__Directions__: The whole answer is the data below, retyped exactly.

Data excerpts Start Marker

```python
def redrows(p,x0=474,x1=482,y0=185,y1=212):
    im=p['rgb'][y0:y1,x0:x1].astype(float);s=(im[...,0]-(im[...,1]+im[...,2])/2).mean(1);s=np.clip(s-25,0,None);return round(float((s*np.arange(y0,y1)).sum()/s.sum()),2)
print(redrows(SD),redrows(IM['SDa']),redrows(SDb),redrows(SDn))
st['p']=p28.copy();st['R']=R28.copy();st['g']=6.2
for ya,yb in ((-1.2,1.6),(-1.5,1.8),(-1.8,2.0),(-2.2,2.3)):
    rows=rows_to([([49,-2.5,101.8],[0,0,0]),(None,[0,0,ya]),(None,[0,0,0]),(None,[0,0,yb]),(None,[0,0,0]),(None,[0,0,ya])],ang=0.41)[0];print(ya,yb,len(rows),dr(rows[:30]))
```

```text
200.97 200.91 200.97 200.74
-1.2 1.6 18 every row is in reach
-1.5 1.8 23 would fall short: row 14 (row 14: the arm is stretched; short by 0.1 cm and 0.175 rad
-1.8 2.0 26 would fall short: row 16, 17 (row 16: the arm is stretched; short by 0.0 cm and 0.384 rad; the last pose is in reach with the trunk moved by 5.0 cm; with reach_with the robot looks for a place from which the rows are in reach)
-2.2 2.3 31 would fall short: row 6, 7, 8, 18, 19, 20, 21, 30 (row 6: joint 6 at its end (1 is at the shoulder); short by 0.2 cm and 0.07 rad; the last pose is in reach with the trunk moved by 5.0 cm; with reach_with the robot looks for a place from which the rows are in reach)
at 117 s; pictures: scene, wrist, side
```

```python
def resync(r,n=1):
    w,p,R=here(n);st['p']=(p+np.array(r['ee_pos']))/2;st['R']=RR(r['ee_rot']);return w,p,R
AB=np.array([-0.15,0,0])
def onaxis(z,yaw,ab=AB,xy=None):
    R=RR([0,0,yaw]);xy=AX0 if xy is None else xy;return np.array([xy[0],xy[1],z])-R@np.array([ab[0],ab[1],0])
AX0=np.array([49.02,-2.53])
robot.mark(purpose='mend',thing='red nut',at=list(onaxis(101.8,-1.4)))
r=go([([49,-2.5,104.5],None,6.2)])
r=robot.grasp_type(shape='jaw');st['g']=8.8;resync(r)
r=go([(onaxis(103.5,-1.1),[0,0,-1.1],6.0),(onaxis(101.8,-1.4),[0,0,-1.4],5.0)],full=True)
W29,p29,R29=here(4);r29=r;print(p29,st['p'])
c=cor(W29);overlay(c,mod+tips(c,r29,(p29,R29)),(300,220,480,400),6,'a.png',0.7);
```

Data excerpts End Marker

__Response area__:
```python
def redrows(p,x0=474,x1=482,y0=185,y1=212):
    im=p['rgb'][y0:y1,x0:x1].astype(float);s=(im[...,0]-(im[...,1]+im[...,2])/2).mean(1);s=np.clip(s-25,0,None);return round(float((s*np.arange(y0,y1)).sum()/s.sum()),2)
print(redrows(SD),redrows(IM['SDa']),redrows(SDb),redrows(SDn))
st['p']=p28.copy();st['R']=R28.copy();st['g']=6.2
for ya,yb in ((-1.2,1.6),(-1.5,1.8),(-1.8,2.0),(-2.2,2.3)):
    rows=rows_to([([49,-2.5,101.8],[0,0,0]),(None,[0,0,ya]),(None,[0,0,0]),(None,[0,0,yb]),(None,[0,0,0]),(None,[0,0,ya])],ang=0.41)[0];print(ya,yb,len(rows),dr(rows[:30]))
```

```text
200.97 200.91 200.97 200.74
-1.2 1.6 18 every row is in reach
-1.5 1.8 23 would fall short: row 14 (row 14: the arm is stretched; short by 0.1 cm and 0.175 rad
-1.8 2.0 26 would fall short: row 16, 17 (row 16: the arm is stretched; short by 0.0 cm and 0.384 rad; the last pose is in reach with the trunk moved by 5.0 cm; with reach_with the robot looks for a place from which the rows are in reach)
-2.2 2.3 31 would fall short: row 6, 7, 8, 18, 19, 20, 21, 30 (row 6: joint 6 at its end (1 is at the shoulder); short by 0.2 cm and 0.07 rad; the last pose is in reach with the trunk moved by 5.0 cm; with reach_with the robot looks for a place from which the rows are in reach)
at 117 s; pictures: scene, wrist, side
```

```python
def resync(r,n=1):
    w,p,R=here(n);st['p']=(p+np.array(r['ee_pos']))/2;st['R']=RR(r['ee_rot']);return w,p,R
AB=np.array([-0.15,0,0])
def onaxis(z,yaw,ab=AB,xy=None):
    R=RR([0,0,yaw]);xy=AX0 if xy is None else xy;return np.array([xy[0],xy[1],z])-R@np.array([ab[0],ab[1],0])
AX0=np.array([49.02,-2.53])
robot.mark(purpose='mend',thing='red nut',at=list(onaxis(101.8,-1.4)))
r=go([([49,-2.5,104.5],None,6.2)])
r=robot.grasp_type(shape='jaw');st['g']=8.8;resync(r)
r=go([(onaxis(103.5,-1.1),[0,0,-1.1],6.0),(onaxis(101.8,-1.4),[0,0,-1.4],5.0)],full=True)
W29,p29,R29=here(4);r29=r;print(p29,st['p'])
c=cor(W29);overlay(c,mod+tips(c,r29,(p29,R29)),(300,220,480,400),6,'a.png',0.7);
```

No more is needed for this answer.